It was the great Carl Sagan who said: "If you wish to make an apple pie from scratch, you must first invent the universe." And let's not forget in that universe, you and I are nothing more than specks of dust dancing around, sometimes bumping into one another, often times drifting our own separate ways. What unites us all is the purpose of legacy--that which imprints our presence on the lives left behind.
Each and every one of us leaves a trace, be it the lives of our children, a stubborn patch of earth lovingly tended into a garden, or even our nascent words or music brought to life on a page. Try as I might, it's impossible for me to ignore my inheritance, the gnarl of an index finger, but a vestige of my mother, the nervous tick of rubbing my brow, none other than a direct legacy of my father.
There are those things too, that we take with us--we dare not leave them behind. Some are too precious to release from our grasp; others too unspeakable to be breathed into words; and still others left unbirthed and uncharted, from a life unfulfilled.
All of this has got me thinking about my legacy and how I would choose to craft it. I've divided it into three things I want buried with me, three things I want to leave behind, and three words I want engraved on my headstone.
I'm sure you've heard the expression, "You can't take it with you." Well, that might be the case, but selfish as it may be, there are a few worldly possessions I don't want to let go of. My one-year medallion from Alcoholics Anonymous means so much more to me than to anyone else who finds it in their possession. When I received it 17 years ago, I remember the weight of it in my hand and feeling so upset because they had engraved the incorrect spelling of my name.

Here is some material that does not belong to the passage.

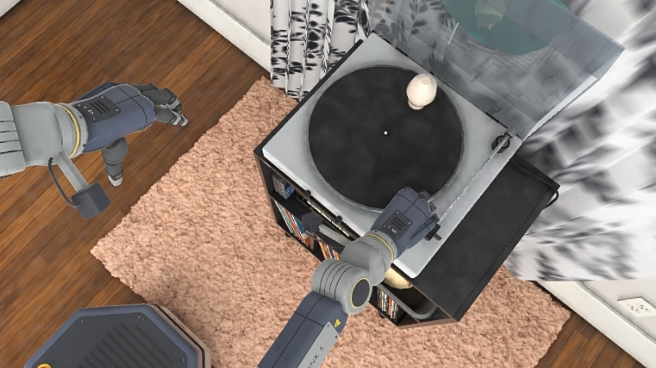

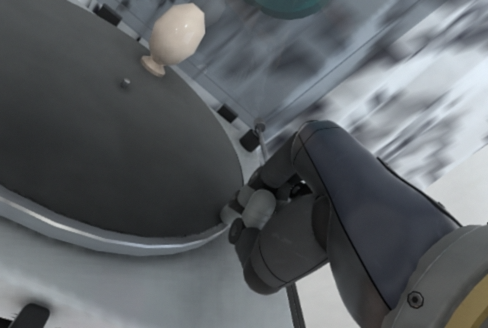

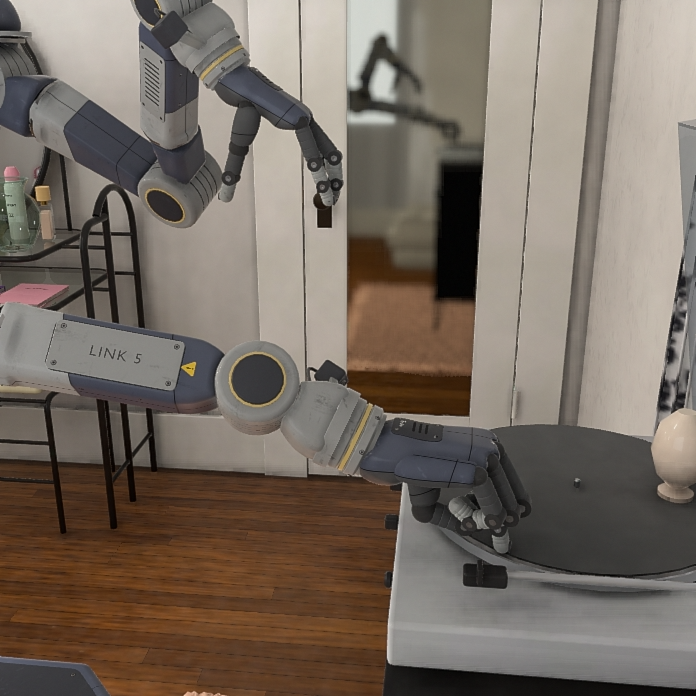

All these years later, I see the beauty in that imperfection, and how it has come to define my life in sobriety. The second item I would like to take with me is my finisher's medal from the Comrades Marathon in South Africa. To this day, I'm still in awe at the amount of courage it took for me to step completely out of my comfort zone and head halfway across the world to run 89 km up and down the unrelenting terrain of South Africa. The final item I want to take with me to my grave is my pettiness that has been my undoing on so many occasions in my life--the world would be a much better place with less of that negativity left to linger.
I had a much harder time deciding what three things I'd choose to leave behind. My first choice would be my wedding ring, and my hope is that it finds its way to my son. To me this little band signifies all the valleys my wife and I have climbed out of and all the mountain peaks we have reached together. The best advice I could give my son is to not find a partner who "completes you", but rather, find someone who helps you "find yourself."

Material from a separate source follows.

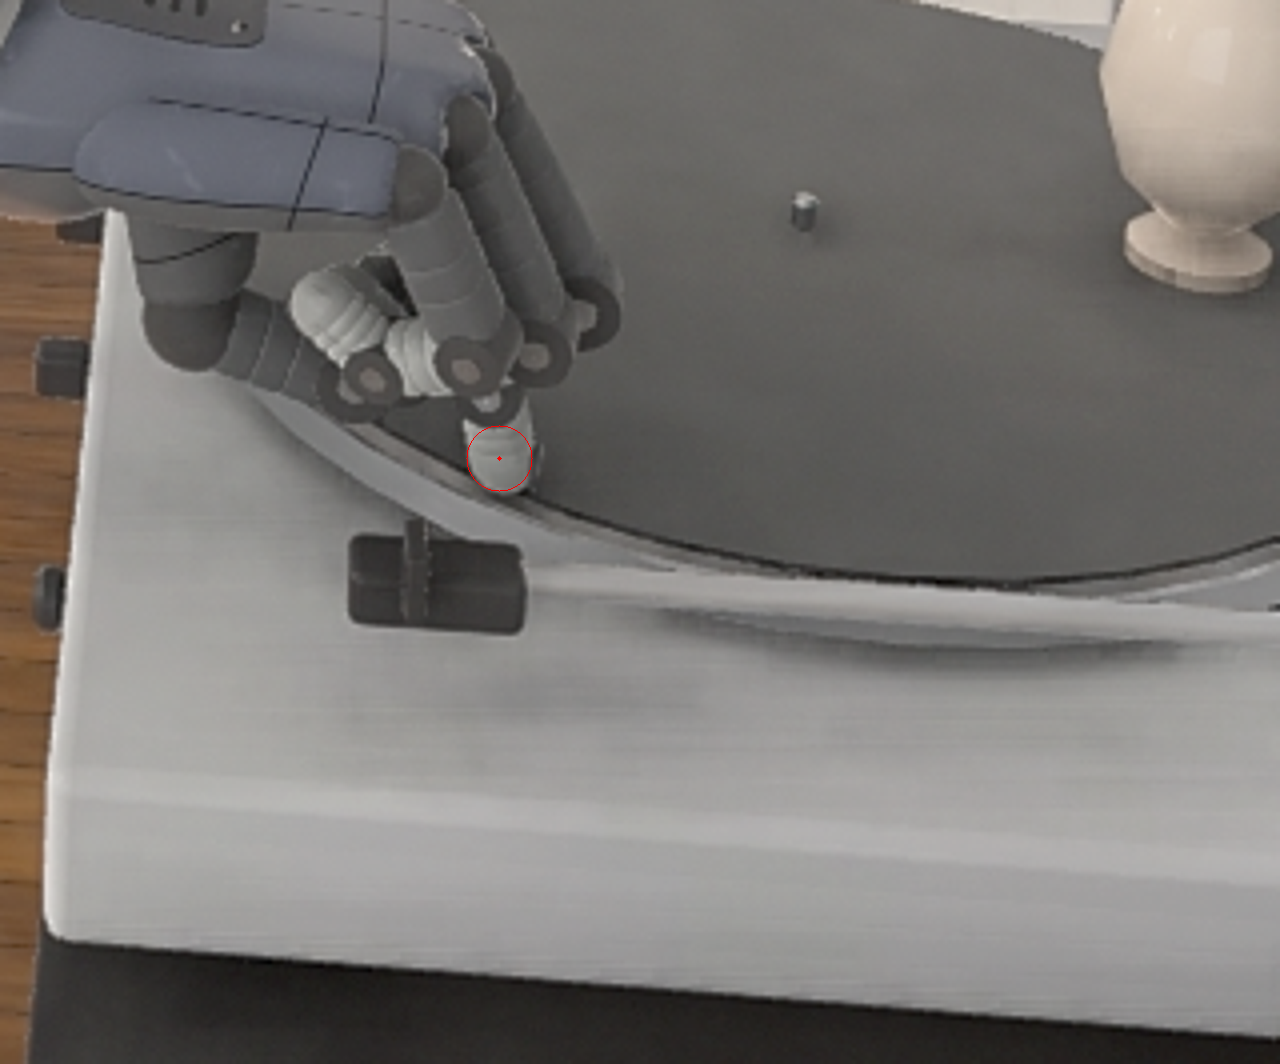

My second choice to leave behind is my depth of strength that comes from being a survivor. I honestly believe that in this life, we are only given what we can manage. There are times when we feel that something is beyond us, but those are the times we mine the parts of us that make us superior to circumstance. The final thing I would leave behind is my sense of humor; albeit tinged with irreverence, it has buoyed me through some very tense moments throughout the years.
And last but not least are the three words I'd like engraved on my headstone. Every life is marked by two dates and a dash, the year we came in and the year we go out. Today, my life is all about "living the dash." The 3 words that anchor me to that dash are: gratitude, surrender, and resilience.
I invite you to find a quiet place, sit down, and craft your own list of three.